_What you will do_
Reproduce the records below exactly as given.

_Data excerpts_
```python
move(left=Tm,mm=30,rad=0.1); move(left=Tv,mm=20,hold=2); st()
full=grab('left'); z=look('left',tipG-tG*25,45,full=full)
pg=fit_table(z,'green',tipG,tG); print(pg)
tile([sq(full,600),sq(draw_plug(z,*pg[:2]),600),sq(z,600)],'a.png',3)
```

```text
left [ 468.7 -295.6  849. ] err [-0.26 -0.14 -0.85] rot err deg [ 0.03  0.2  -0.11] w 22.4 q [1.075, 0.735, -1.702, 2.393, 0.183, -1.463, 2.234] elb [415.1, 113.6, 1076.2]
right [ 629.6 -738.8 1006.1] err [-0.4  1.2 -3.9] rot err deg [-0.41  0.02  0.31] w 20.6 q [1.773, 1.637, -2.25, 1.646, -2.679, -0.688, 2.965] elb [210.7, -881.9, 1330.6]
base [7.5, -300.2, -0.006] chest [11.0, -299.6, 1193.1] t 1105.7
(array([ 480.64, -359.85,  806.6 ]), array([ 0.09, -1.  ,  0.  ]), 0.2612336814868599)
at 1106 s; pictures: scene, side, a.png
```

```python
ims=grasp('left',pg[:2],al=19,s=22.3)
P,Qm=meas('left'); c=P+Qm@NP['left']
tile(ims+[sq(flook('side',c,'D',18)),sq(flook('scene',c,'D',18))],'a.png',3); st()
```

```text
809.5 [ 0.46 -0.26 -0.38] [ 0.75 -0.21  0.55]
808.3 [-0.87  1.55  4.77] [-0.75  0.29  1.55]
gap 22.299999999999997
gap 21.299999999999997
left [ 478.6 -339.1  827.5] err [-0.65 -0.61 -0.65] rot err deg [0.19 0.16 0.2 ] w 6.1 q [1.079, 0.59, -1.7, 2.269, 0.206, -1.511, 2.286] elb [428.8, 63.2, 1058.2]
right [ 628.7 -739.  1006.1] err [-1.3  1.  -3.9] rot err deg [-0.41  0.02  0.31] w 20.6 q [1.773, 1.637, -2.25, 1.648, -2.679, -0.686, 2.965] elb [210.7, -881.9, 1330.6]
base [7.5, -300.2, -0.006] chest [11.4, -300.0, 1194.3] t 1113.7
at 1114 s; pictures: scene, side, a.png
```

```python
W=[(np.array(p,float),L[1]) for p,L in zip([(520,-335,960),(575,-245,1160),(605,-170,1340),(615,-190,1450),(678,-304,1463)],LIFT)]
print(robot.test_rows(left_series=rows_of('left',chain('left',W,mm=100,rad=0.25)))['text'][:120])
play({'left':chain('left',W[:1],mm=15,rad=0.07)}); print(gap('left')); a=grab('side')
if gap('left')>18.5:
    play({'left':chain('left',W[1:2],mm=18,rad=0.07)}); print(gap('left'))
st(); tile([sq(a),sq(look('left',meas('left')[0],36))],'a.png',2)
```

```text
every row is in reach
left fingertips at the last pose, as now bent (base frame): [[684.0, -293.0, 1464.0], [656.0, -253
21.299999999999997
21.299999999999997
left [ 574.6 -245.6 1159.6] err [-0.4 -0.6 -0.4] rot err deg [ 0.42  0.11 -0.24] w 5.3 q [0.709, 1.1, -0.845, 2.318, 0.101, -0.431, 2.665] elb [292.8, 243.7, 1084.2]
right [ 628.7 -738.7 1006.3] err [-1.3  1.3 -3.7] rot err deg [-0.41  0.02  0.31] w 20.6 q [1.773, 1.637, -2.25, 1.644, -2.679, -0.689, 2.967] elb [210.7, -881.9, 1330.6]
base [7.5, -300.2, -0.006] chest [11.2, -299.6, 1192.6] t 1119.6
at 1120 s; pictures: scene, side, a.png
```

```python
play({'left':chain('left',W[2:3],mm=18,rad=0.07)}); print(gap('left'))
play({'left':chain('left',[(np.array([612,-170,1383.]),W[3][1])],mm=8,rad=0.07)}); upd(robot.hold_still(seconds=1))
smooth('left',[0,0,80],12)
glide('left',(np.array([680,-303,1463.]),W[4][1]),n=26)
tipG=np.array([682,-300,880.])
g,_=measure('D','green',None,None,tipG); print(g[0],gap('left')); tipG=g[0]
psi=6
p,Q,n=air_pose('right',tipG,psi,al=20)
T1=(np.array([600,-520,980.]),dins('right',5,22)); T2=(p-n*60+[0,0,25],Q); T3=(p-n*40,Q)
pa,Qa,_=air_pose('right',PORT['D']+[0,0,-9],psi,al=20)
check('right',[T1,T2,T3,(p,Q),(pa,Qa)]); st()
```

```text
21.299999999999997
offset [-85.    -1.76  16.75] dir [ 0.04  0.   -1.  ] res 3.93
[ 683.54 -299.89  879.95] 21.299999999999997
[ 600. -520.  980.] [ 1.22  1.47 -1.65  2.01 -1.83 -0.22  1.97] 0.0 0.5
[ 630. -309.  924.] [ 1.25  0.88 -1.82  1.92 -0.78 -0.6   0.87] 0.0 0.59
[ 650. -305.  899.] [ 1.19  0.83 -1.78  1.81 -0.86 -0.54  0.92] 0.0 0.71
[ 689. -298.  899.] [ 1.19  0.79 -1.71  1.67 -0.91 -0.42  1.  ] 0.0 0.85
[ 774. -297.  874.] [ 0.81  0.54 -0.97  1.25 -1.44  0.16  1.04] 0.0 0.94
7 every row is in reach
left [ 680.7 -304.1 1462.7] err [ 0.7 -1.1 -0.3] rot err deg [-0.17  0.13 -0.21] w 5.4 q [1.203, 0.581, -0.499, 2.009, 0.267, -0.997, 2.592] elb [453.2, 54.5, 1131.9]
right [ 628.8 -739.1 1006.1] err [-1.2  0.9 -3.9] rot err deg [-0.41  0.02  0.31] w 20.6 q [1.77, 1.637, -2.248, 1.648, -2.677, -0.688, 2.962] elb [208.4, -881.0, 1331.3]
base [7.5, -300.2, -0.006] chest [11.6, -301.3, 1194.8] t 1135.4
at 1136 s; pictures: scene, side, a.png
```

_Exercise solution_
```python
move(left=Tm,mm=30,rad=0.1); move(left=Tv,mm=20,hold=2); st()
full=grab('left'); z=look('left',tipG-tG*25,45,full=full)
pg=fit_table(z,'green',tipG,tG); print(pg)
tile([sq(full,600),sq(draw_plug(z,*pg[:2]),600),sq(z,600)],'a.png',3)
```

```text
left [ 468.7 -295.6  849. ] err [-0.26 -0.14 -0.85] rot err deg [ 0.03  0.2  -0.11] w 22.4 q [1.075, 0.735, -1.702, 2.393, 0.183, -1.463, 2.234] elb [415.1, 113.6, 1076.2]
right [ 629.6 -738.8 1006.1] err [-0.4  1.2 -3.9] rot err deg [-0.41  0.02  0.31] w 20.6 q [1.773, 1.637, -2.25, 1.646, -2.679, -0.688, 2.965] elb [210.7, -881.9, 1330.6]
base [7.5, -300.2, -0.006] chest [11.0, -299.6, 1193.1] t 1105.7
(array([ 480.64, -359.85,  806.6 ]), array([ 0.09, -1.  ,  0.  ]), 0.2612336814868599)
at 1106 s; pictures: scene, side, a.png
```

```python
ims=grasp('left',pg[:2],al=19,s=22.3)
P,Qm=meas('left'); c=P+Qm@NP['left']
tile(ims+[sq(flook('side',c,'D',18)),sq(flook('scene',c,'D',18))],'a.png',3); st()
```

```text
809.5 [ 0.46 -0.26 -0.38] [ 0.75 -0.21  0.55]
808.3 [-0.87  1.55  4.77] [-0.75  0.29  1.55]
gap 22.299999999999997
gap 21.299999999999997
left [ 478.6 -339.1  827.5] err [-0.65 -0.61 -0.65] rot err deg [0.19 0.16 0.2 ] w 6.1 q [1.079, 0.59, -1.7, 2.269, 0.206, -1.511, 2.286] elb [428.8, 63.2, 1058.2]
right [ 628.7 -739.  1006.1] err [-1.3  1.  -3.9] rot err deg [-0.41  0.02  0.31] w 20.6 q [1.773, 1.637, -2.25, 1.648, -2.679, -0.686, 2.965] elb [210.7, -881.9, 1330.6]
base [7.5, -300.2, -0.006] chest [11.4, -300.0, 1194.3] t 1113.7
at 1114 s; pictures: scene, side, a.png
```

```python
W=[(np.array(p,float),L[1]) for p,L in zip([(520,-335,960),(575,-245,1160),(605,-170,1340),(615,-190,1450),(678,-304,1463)],LIFT)]
print(robot.test_rows(left_series=rows_of('left',chain('left',W,mm=100,rad=0.25)))['text'][:120])
play({'left':chain('left',W[:1],mm=15,rad=0.07)}); print(gap('left')); a=grab('side')
if gap('left')>18.5:
    play({'left':chain('left',W[1:2],mm=18,rad=0.07)}); print(gap('left'))
st(); tile([sq(a),sq(look('left',meas('left')[0],36))],'a.png',2)
```

```text
every row is in reach
left fingertips at the last pose, as now bent (base frame): [[684.0, -293.0, 1464.0], [656.0, -253
21.299999999999997
21.299999999999997
left [ 574.6 -245.6 1159.6] err [-0.4 -0.6 -0.4] rot err deg [ 0.42  0.11 -0.24] w 5.3 q [0.709, 1.1, -0.845, 2.318, 0.101, -0.431, 2.665] elb [292.8, 243.7, 1084.2]
right [ 628.7 -738.7 1006.3] err [-1.3  1.3 -3.7] rot err deg [-0.41  0.02  0.31] w 20.6 q [1.773, 1.637, -2.25, 1.644, -2.679, -0.689, 2.967] elb [210.7, -881.9, 1330.6]
base [7.5, -300.2, -0.006] chest [11.2, -299.6, 1192.6] t 1119.6
at 1120 s; pictures: scene, side, a.png
```

```python
play({'left':chain('left',W[2:3],mm=18,rad=0.07)}); print(gap('left'))
play({'left':chain('left',[(np.array([612,-170,1383.]),W[3][1])],mm=8,rad=0.07)}); upd(robot.hold_still(seconds=1))
smooth('left',[0,0,80],12)
glide('left',(np.array([680,-303,1463.]),W[4][1]),n=26)
tipG=np.array([682,-300,880.])
g,_=measure('D','green',None,None,tipG); print(g[0],gap('left')); tipG=g[0]
psi=6
p,Q,n=air_pose('right',tipG,psi,al=20)
T1=(np.array([600,-520,980.]),dins('right',5,22)); T2=(p-n*60+[0,0,25],Q); T3=(p-n*40,Q)
pa,Qa,_=air_pose('right',PORT['D']+[0,0,-9],psi,al=20)
check('right',[T1,T2,T3,(p,Q),(pa,Qa)]); st()
```

```text
21.299999999999997
offset [-85.    -1.76  16.75] dir [ 0.04  0.   -1.  ] res 3.93
[ 683.54 -299.89  879.95] 21.299999999999997
[ 600. -520.  980.] [ 1.22  1.47 -1.65  2.01 -1.83 -0.22  1.97] 0.0 0.5
[ 630. -309.  924.] [ 1.25  0.88 -1.82  1.92 -0.78 -0.6   0.87] 0.0 0.59
[ 650. -305.  899.] [ 1.19  0.83 -1.78  1.81 -0.86 -0.54  0.92] 0.0 0.71
[ 689. -298.  899.] [ 1.19  0.79 -1.71  1.67 -0.91 -0.42  1.  ] 0.0 0.85
[ 774. -297.  874.] [ 0.81  0.54 -0.97  1.25 -1.44  0.16  1.04] 0.0 0.94
7 every row is in reach
left [ 680.7 -304.1 1462.7] err [ 0.7 -1.1 -0.3] rot err deg [-0.17  0.13 -0.21] w 5.4 q [1.203, 0.581, -0.499, 2.009, 0.267, -0.997, 2.592] elb [453.2, 54.5, 1131.9]
right [ 628.8 -739.1 1006.1] err [-1.2  0.9 -3.9] rot err deg [-0.41  0.02  0.31] w 20.6 q [1.77, 1.637, -2.248, 1.648, -2.677, -0.688, 2.962] elb [208.4, -881.0, 1331.3]
base [7.5, -300.2, -0.006] chest [11.6, -301.3, 1194.8] t 1135.4
at 1136 s; pictures: scene, side, a.png
```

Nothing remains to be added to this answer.